Para uma comunidade marcada pela interseção de problemas sociais e vulnerabilidades econômicas, a reconstrução pós desastre foi assustadora, mas a AVSI Brasil estava lá para auxiliar os moradores nesse processo. Com a ajuda do Center for Disaster Philanthropy, um financiador humanitário com sede nos Estados Unidos, a AVSI montou um projeto de reconstrução e fortalecimento da comunidade.
A AVSI entende que a melhor forma de chegar às famílias e a comunidades inteiras é acompanhando as crianças.
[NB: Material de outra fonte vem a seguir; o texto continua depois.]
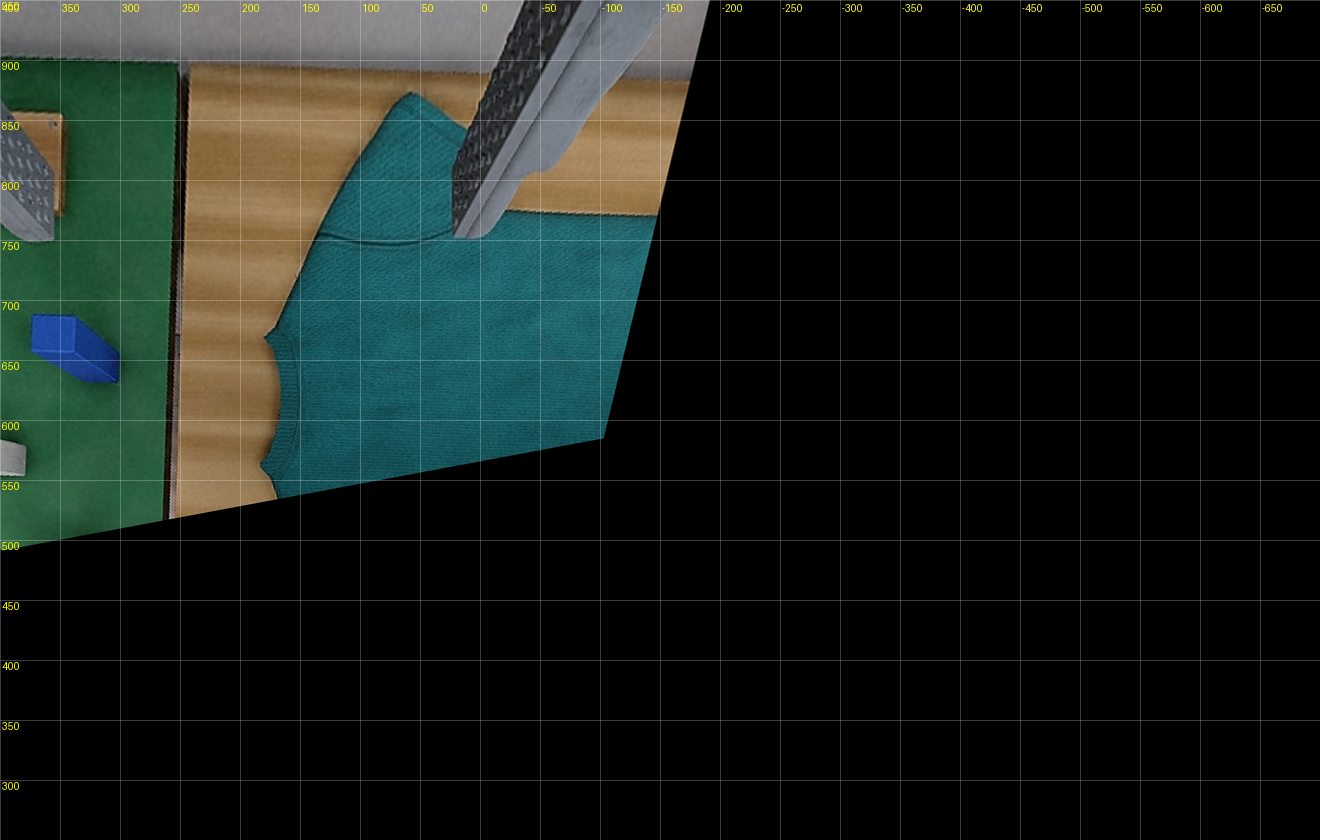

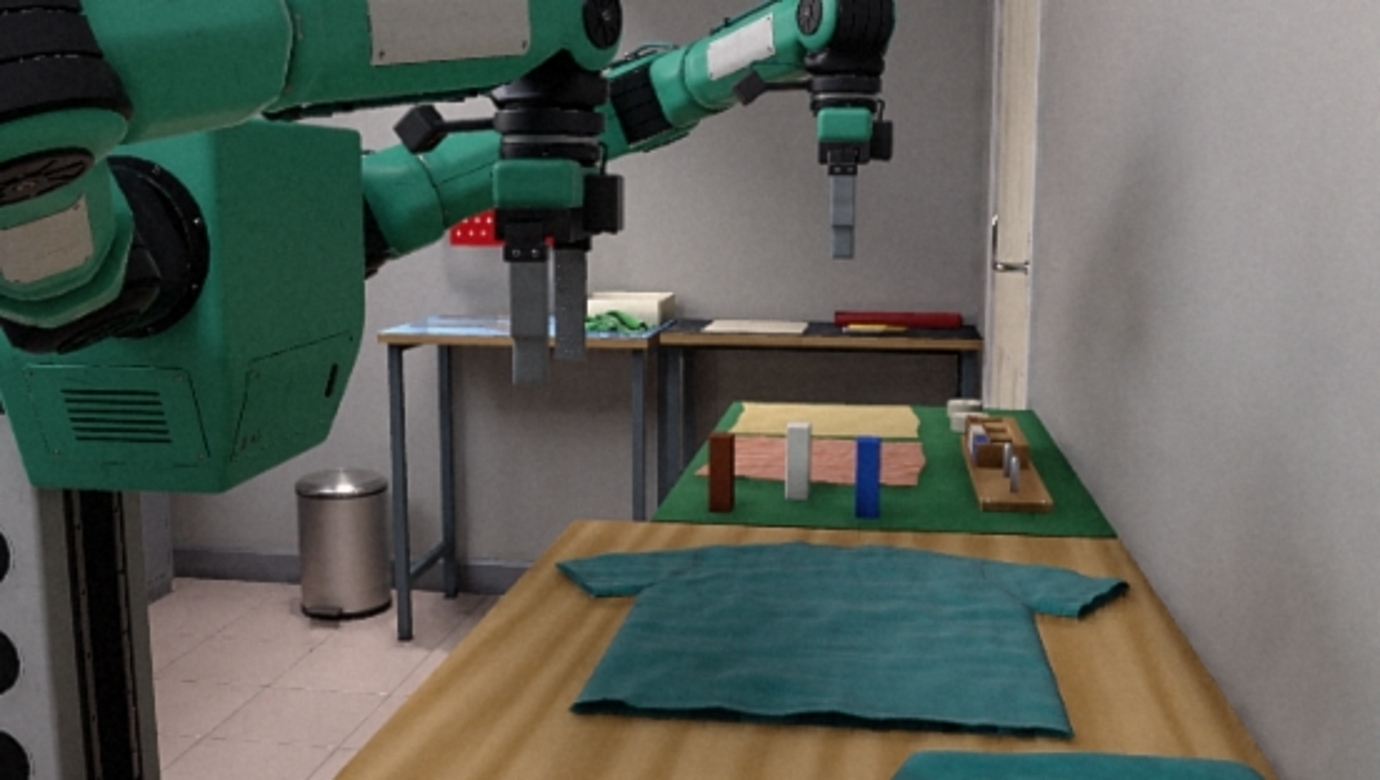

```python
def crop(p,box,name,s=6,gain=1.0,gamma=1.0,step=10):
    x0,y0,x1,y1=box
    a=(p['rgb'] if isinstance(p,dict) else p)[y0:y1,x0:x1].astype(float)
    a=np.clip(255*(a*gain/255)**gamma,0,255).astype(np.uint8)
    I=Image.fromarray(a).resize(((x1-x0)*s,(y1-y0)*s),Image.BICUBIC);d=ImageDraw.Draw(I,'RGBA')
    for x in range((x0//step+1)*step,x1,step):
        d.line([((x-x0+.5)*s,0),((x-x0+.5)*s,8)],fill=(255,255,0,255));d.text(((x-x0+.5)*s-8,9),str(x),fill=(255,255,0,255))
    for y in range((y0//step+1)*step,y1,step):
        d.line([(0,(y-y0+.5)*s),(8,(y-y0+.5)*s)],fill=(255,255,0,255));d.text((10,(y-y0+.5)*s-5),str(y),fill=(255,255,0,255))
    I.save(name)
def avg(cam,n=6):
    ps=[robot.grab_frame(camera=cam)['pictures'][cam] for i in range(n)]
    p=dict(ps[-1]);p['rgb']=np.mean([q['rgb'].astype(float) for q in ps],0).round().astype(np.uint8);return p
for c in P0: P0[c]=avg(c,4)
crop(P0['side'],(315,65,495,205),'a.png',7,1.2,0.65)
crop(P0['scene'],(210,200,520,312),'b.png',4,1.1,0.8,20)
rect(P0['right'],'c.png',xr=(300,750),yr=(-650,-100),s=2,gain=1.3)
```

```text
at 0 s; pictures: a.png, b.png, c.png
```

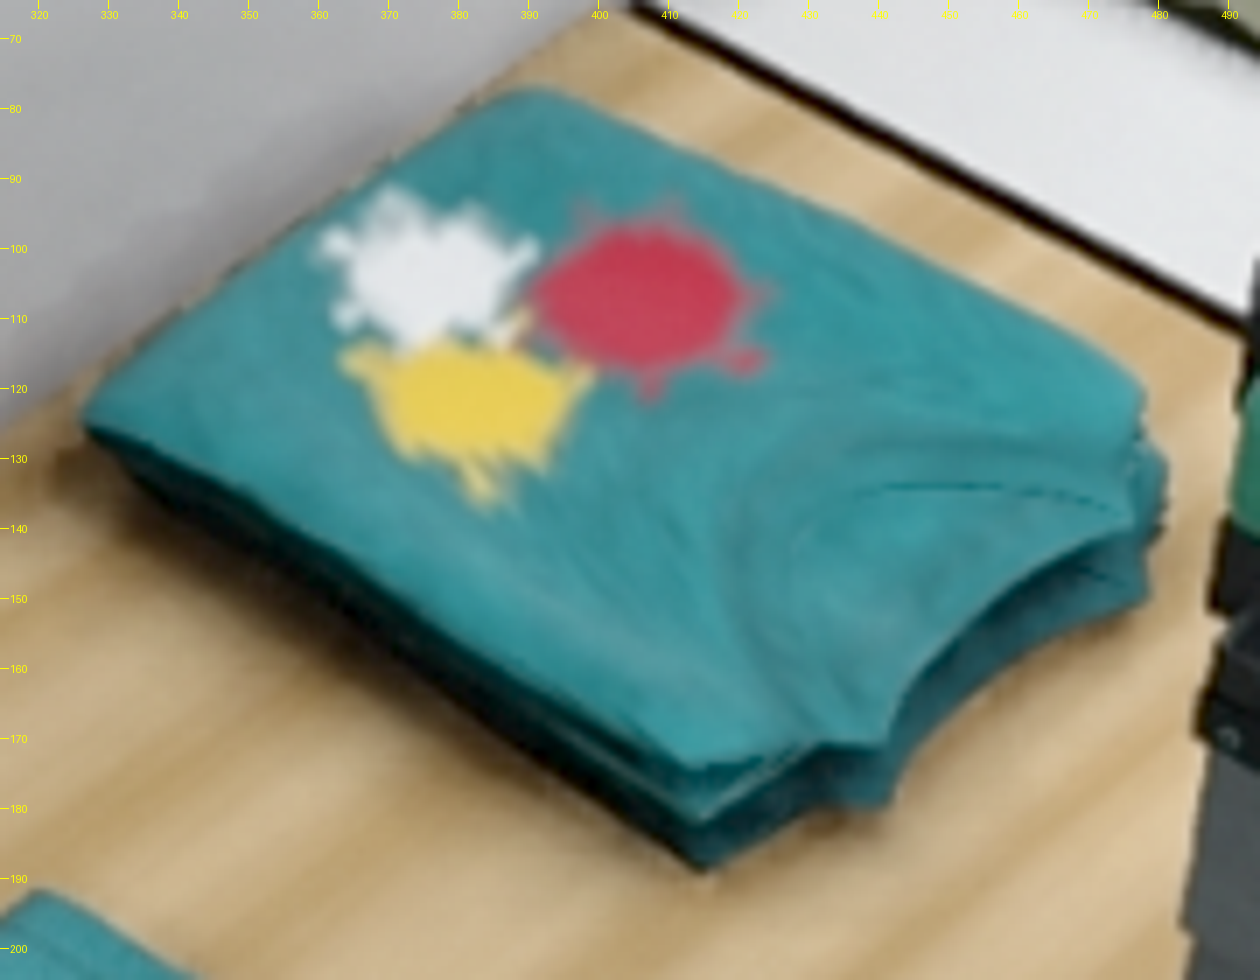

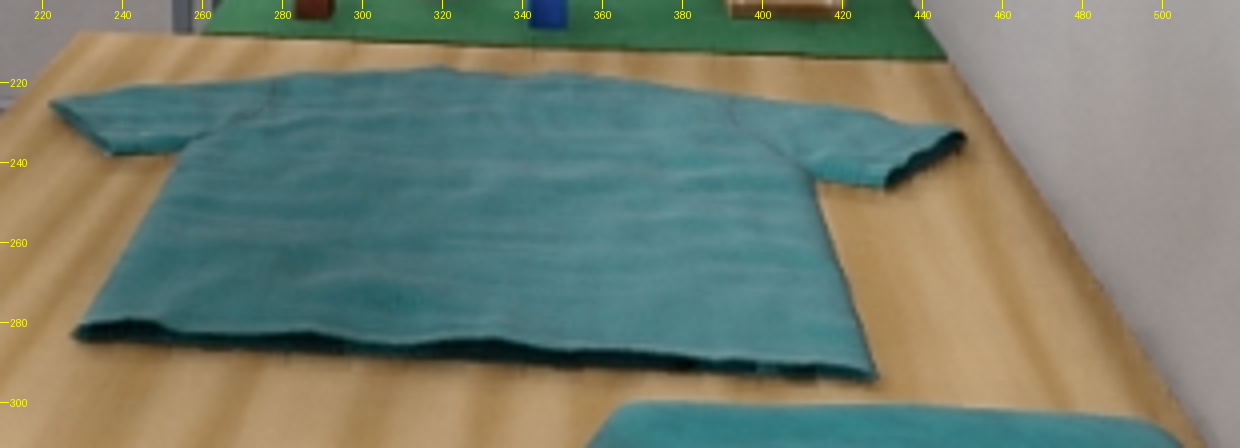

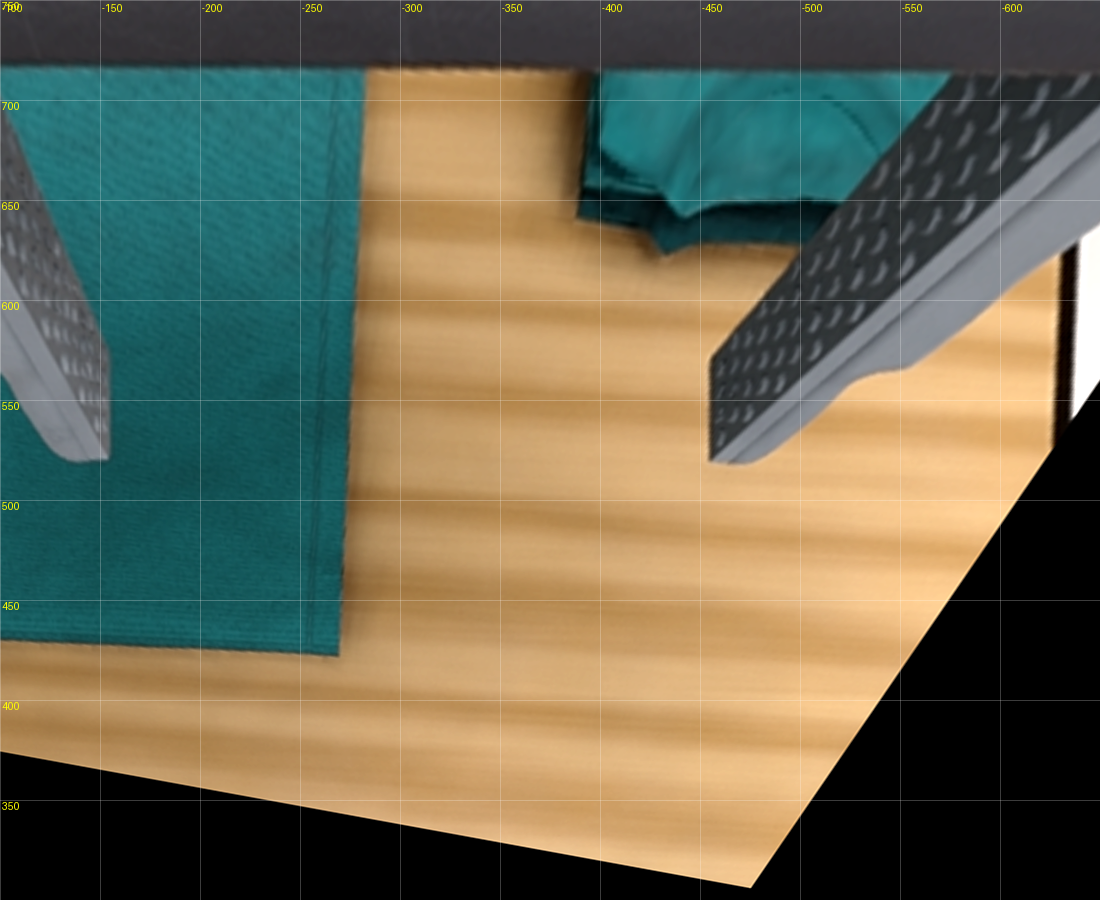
Assim, a equipe da AVSI procurou centros comunitários em dois bairros de Petrópolis – Alto da Serra e Caixambu, para oferecer programas de apoio educacional e psicossocial às crianças.
A gerente de projetos da AVSI Brasil, Fernanda Augusta, conta que a primeira coisa que ela e sua equipe perceberam foi o trauma das crianças com a experiência. “Quando chove muito, as crianças entram em pânico e se desesperam, características que a gente vê muito nos adultos, enquanto as crianças às vezes ficariam alheias. Quando veio a primeira grande tempestade, essas crianças ficaram presas dentro de uma escola, e algumas delas ficaram separadas de suas famílias por muito tempo”.
Adicionado a essa experiência visceral de trauma compartilhado estão os problemas diários menores, que surgem com a vida em comunidades tão vulneráveis: pobreza, vício, lares desfeitos e pequenos crimes. “Apenas cinco anos atrás, muitas das casas nesta área não tinham banheiros. Isso ainda nos choca”, acrescenta Fernanda. “Temos muitos casos de violência doméstica nessas família. Muitos casos de abuso. Muitos casos de alcoolismo e drogas também”, conclui.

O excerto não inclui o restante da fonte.